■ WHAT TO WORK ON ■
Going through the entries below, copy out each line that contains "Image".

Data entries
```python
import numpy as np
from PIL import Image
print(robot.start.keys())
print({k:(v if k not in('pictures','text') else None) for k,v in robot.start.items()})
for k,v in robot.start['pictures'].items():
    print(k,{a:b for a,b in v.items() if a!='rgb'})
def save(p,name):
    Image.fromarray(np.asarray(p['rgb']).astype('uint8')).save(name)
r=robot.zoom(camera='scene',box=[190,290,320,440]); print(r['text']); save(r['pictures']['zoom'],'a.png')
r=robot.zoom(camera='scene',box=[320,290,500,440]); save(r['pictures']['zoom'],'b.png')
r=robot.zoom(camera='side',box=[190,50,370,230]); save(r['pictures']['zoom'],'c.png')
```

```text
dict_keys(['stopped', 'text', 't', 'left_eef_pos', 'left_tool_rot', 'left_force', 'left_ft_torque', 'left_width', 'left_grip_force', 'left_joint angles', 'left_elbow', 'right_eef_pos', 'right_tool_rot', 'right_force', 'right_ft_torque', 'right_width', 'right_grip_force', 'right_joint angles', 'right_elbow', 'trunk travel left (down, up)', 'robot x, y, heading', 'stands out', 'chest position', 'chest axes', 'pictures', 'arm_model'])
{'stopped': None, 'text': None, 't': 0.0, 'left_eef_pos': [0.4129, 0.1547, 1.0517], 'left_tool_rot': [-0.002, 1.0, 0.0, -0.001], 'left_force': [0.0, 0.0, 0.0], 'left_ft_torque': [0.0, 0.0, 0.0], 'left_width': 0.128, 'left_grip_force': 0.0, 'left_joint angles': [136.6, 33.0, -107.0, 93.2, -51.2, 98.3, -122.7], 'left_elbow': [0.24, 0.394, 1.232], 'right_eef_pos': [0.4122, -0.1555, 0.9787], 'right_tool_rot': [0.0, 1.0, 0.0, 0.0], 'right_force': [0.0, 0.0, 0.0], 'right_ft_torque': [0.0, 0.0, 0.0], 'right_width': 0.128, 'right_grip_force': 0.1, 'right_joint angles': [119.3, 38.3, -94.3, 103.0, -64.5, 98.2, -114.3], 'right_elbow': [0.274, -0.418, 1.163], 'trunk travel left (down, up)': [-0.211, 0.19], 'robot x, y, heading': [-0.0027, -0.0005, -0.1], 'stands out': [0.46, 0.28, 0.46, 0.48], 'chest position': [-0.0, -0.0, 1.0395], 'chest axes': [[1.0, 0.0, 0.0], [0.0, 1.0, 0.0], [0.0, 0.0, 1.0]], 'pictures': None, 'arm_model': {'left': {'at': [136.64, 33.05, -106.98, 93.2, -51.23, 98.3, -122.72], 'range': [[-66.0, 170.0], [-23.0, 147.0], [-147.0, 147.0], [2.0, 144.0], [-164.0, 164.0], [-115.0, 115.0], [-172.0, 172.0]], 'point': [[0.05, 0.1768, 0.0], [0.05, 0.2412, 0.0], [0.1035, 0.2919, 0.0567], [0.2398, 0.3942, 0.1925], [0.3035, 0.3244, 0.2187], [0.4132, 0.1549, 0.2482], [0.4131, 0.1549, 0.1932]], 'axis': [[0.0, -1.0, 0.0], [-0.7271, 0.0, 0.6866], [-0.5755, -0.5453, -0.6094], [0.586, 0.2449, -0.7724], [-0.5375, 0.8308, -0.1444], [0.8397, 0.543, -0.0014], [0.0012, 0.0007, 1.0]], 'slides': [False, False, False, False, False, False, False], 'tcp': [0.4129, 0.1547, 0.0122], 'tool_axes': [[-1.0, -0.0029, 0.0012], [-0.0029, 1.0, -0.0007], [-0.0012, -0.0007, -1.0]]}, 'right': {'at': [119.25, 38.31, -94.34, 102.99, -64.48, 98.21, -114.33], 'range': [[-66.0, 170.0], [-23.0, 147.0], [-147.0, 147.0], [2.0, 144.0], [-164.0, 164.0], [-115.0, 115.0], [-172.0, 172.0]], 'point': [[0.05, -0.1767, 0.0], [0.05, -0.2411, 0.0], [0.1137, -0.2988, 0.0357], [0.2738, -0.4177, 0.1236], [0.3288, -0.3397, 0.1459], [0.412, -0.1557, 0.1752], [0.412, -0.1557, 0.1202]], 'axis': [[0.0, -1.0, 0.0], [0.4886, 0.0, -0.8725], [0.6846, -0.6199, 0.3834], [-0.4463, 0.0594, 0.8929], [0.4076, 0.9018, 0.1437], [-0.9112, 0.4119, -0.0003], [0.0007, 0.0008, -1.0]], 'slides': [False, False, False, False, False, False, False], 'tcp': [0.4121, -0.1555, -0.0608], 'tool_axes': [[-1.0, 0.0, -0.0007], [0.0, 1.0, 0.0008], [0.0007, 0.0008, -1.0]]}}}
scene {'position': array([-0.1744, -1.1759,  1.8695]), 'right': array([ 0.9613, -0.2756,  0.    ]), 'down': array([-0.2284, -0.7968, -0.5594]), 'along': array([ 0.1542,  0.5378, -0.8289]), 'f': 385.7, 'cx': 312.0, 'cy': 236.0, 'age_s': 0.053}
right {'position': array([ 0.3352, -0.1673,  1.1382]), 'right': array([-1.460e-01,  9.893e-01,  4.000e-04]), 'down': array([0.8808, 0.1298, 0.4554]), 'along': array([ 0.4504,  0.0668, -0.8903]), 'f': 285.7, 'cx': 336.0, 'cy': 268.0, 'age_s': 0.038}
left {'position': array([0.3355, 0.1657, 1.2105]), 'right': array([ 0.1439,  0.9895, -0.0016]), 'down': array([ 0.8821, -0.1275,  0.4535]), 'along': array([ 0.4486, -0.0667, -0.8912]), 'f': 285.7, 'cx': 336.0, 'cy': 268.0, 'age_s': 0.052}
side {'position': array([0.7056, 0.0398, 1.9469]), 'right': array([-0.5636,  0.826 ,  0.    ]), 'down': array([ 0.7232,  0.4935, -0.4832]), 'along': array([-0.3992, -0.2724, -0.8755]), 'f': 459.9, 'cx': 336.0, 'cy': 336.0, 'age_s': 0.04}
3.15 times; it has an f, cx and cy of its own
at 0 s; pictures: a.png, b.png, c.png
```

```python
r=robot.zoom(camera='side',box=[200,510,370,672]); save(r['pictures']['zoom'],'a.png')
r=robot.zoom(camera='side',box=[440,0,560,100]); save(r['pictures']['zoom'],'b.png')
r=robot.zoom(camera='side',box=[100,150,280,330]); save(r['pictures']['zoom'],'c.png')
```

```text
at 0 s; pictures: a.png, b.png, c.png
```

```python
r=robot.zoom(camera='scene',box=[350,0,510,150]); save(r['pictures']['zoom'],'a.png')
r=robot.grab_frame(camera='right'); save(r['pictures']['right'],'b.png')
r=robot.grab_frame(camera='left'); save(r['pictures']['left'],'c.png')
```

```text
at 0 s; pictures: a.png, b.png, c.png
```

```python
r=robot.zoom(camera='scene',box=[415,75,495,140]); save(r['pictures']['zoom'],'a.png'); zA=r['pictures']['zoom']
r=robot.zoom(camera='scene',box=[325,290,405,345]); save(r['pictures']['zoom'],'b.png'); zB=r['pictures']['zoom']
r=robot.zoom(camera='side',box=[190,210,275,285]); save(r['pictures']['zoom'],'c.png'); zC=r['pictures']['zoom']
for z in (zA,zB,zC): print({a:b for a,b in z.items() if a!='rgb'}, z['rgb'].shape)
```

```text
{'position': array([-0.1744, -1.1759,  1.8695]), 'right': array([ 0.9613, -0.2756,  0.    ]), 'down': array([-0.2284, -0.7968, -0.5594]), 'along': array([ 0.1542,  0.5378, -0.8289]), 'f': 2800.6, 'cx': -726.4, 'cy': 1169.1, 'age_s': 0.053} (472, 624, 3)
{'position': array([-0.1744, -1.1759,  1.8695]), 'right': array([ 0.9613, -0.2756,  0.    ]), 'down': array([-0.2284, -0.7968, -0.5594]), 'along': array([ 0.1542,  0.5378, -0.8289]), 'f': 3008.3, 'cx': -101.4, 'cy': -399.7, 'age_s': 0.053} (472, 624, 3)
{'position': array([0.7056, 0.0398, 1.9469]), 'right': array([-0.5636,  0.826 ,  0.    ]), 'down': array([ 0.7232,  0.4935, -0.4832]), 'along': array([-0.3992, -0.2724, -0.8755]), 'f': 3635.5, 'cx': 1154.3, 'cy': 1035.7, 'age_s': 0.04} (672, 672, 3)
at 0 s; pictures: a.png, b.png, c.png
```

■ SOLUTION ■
from PIL import Image
    Image.fromarray(np.asarray(p['rgb']).astype('uint8')).save(name)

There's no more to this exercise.